What Are the Determinants for A Loan Approval?
Loans have been a long-standing way of getting large amounts of money for a specific purpose. Regardless of how well you are doing there is a time when obtaining a loan is necessary. It can be for different purposes such as or education, to buy and build a land or house, medical purposes and even to go abroad.
However, while getting a loan can be the answer to your immediate need it comes with a lot of responsibility as paying it back can become a daunting task. Before your loan is approved there is a criterion that the bank will need to ensure you fill. A set of determinants that tell the bank that your need for a loan is worthy and paying it back will not be an issue. Here are some of the determinants.
Your credit scores
The value of a credit score is much tougher in certain countries than in others, however wherever you are borrowing from your credit score is vital. What exactly is a credit score though? If you have credit cards, bank accounts in various banks and have always been prompt in your payments this shows that you are a reliable person to the bank. Meaning that the bank will be sure you are able to pay back your loan within the given time frame.

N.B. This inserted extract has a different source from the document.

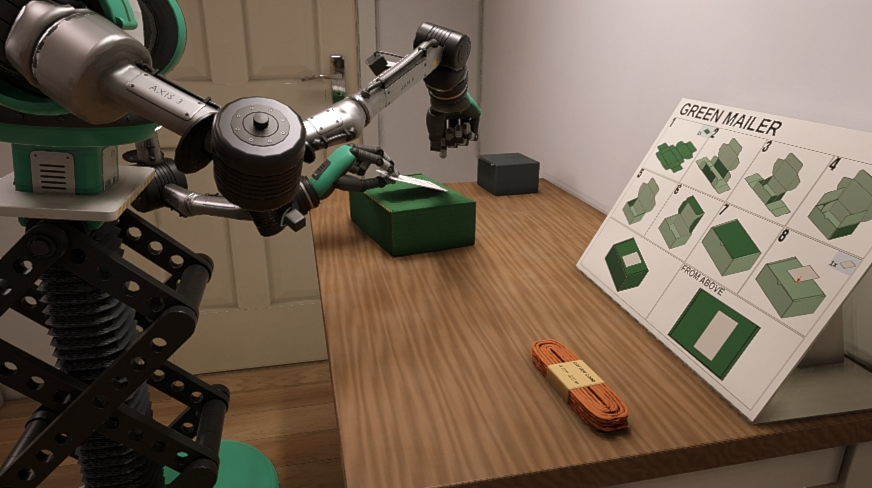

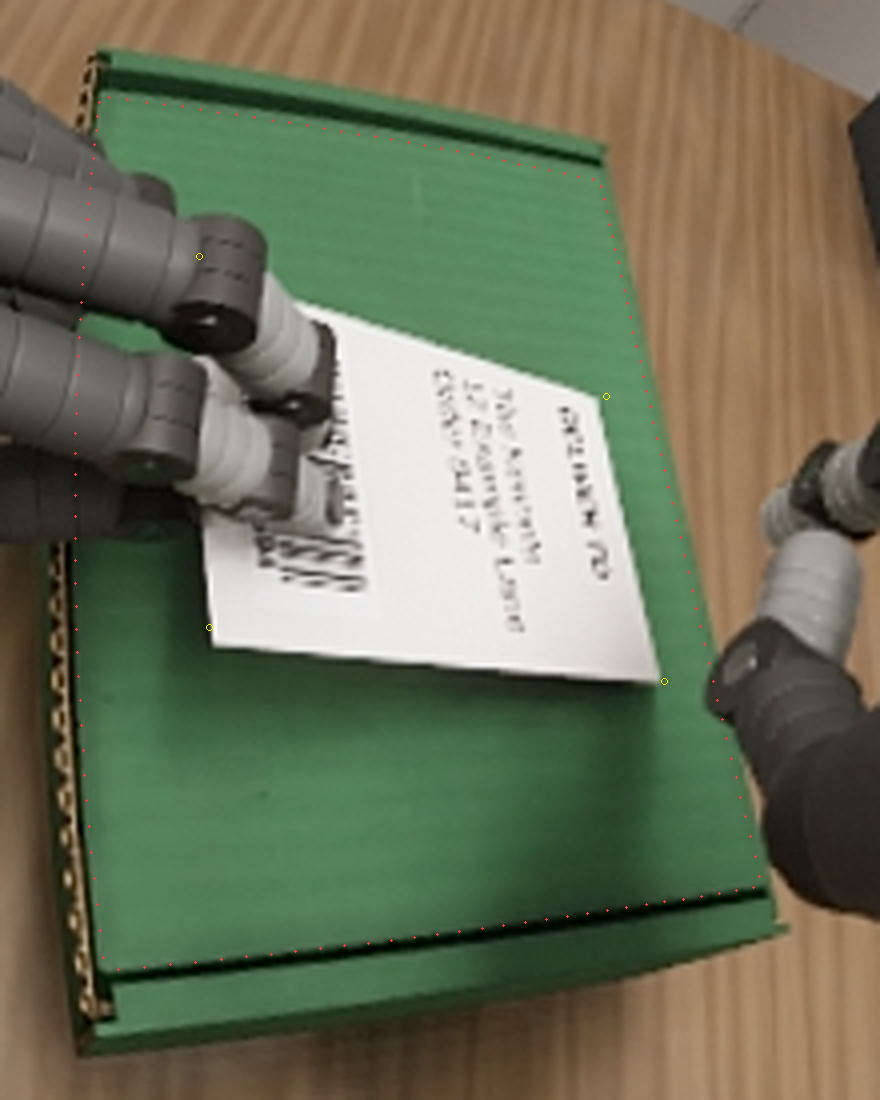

Your marital and employment status
Just like mentioned above your reliability is not only dependent on your credit score but also on your age, marital and employment status. If you are younger sometimes the chances of your loan being approved are low, in this case your reason for the loan along with adequate documentation to prove that you are eligible will need to be shown.
On the other hand, your employment status can be a huge justification too. Unemployed people or those who are not earning within a certain criterion will need to show additional documentation and even other forms of confirmation to ensure you are reliable. However, if you have Centrelink benefits then you are eligible for Centrelink loans. This too will have a criterion but are easier to obtain than others.

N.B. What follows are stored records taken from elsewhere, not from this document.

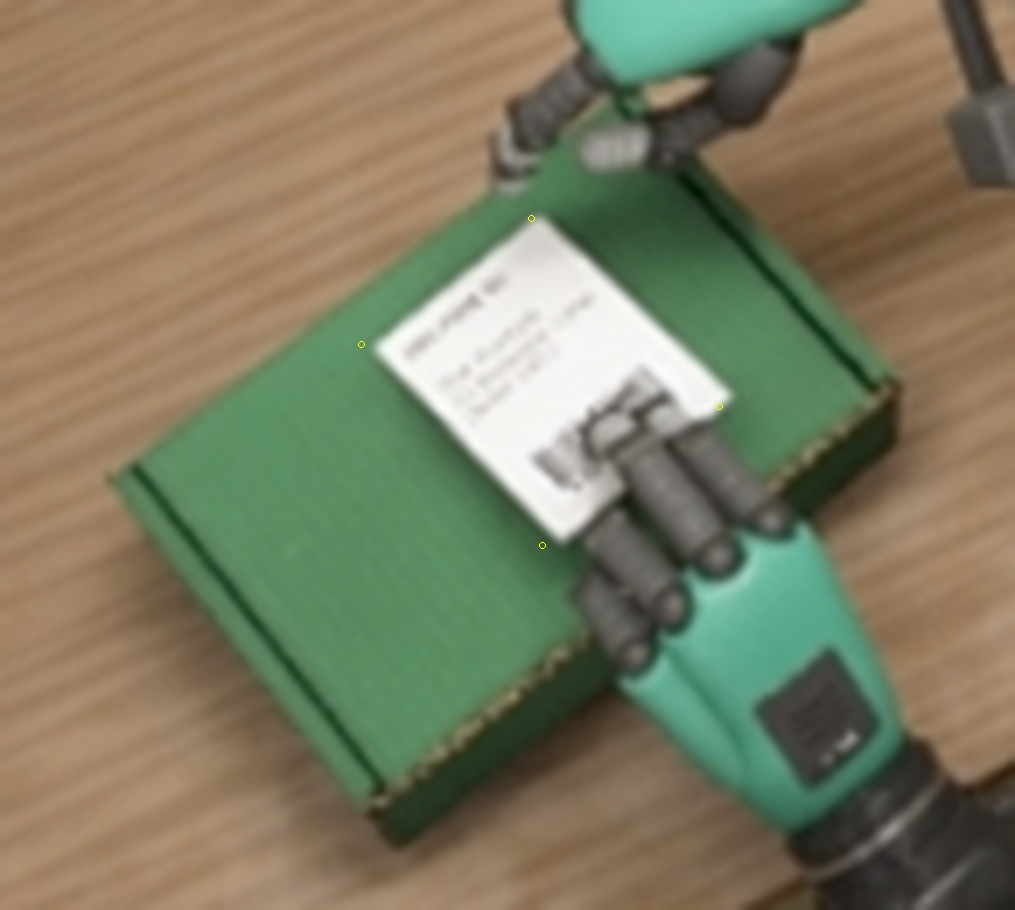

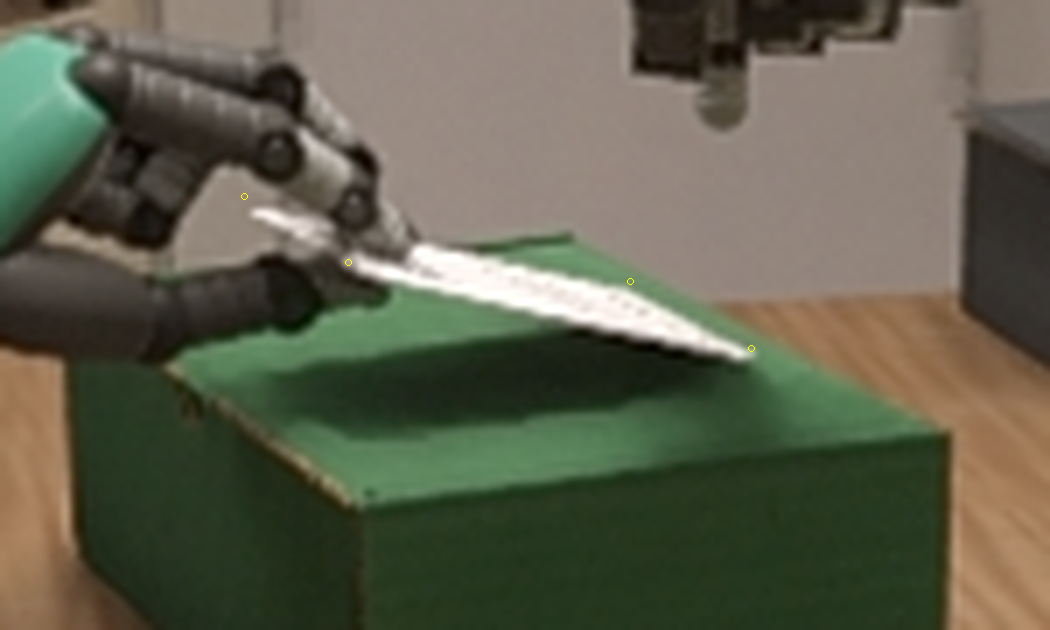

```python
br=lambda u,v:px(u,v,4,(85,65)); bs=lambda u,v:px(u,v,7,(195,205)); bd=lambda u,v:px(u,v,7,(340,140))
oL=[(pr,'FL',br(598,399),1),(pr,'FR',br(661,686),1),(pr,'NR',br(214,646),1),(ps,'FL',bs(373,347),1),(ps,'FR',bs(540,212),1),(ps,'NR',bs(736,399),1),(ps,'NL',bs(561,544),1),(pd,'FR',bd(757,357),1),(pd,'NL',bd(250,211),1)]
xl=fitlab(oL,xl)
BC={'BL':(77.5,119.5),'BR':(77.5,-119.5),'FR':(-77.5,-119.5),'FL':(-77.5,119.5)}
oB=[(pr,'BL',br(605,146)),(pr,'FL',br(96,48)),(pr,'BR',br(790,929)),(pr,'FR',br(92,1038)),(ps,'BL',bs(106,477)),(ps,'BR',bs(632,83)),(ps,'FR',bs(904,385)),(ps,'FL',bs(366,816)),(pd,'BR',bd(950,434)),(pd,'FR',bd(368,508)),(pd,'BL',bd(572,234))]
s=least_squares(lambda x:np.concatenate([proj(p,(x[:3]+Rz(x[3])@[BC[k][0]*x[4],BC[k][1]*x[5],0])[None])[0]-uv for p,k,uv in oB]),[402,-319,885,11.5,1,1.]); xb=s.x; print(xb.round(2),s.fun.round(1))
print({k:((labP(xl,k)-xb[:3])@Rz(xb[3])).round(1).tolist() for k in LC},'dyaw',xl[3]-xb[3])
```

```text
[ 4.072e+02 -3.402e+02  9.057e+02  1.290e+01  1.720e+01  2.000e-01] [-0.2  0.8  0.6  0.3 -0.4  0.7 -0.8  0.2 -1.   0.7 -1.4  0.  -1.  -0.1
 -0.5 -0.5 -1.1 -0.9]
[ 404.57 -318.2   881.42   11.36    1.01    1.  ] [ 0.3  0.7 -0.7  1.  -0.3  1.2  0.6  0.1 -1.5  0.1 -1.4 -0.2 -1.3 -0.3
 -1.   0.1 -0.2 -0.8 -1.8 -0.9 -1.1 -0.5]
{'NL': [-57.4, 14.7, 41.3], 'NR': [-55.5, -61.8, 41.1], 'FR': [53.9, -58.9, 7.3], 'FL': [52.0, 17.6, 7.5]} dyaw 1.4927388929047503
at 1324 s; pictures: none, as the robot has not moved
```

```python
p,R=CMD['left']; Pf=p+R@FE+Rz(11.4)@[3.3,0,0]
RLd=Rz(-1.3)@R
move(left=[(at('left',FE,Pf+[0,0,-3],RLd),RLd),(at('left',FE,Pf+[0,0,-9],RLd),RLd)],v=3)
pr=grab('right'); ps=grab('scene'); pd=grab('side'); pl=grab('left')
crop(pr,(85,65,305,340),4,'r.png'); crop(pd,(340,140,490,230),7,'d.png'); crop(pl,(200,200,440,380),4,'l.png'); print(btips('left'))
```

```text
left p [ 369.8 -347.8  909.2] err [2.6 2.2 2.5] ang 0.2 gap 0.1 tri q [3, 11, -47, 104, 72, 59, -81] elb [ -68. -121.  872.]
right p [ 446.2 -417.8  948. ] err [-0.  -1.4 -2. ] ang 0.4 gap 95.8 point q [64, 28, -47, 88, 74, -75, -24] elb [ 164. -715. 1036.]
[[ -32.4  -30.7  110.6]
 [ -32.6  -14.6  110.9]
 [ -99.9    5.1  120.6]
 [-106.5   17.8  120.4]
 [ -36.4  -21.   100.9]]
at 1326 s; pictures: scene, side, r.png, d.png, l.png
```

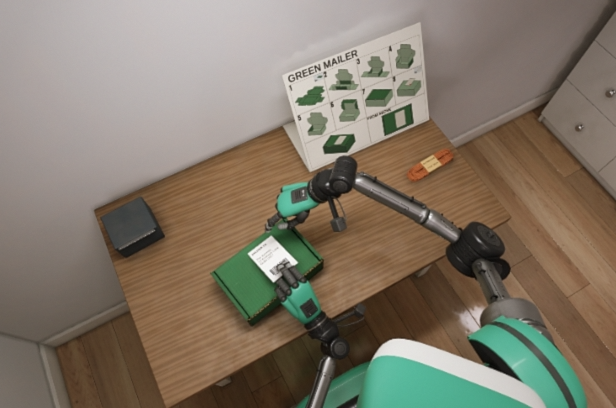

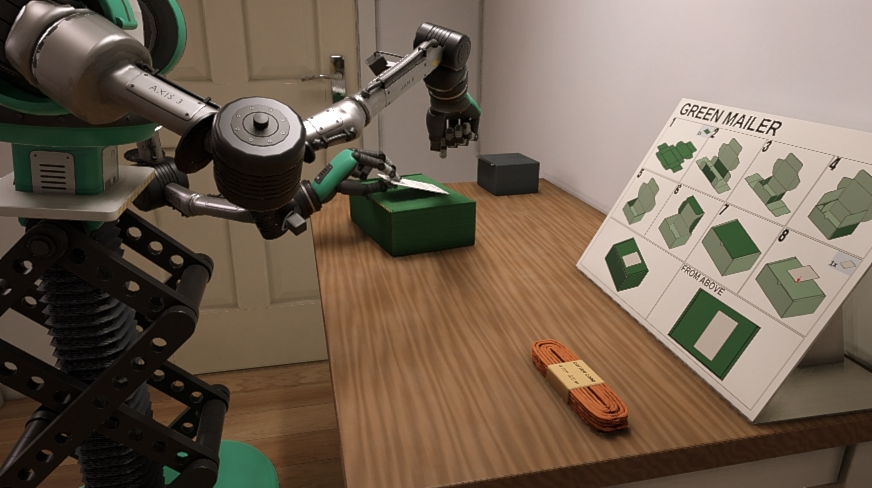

A collateral is an asset that you will have to show your bank they can have in the event you are unable to pay back your loan. This asset has to be the same of a higher value than your borrowing amount. It can be a house, vehicle or even a fixed deposit.
If you are unable to pay back your loan the bank will take ownership of the asset as a settlement. This can quite risky and therefore should be well considered beforehand. If this too does not work out the loan amount may have to be paid by the next in kin, which will have to be mentioned before the loan confirmation.
Loans are extremely useful but can be huge financial burdens when not planned for accordingly so therefore must be obtained with prior consideration.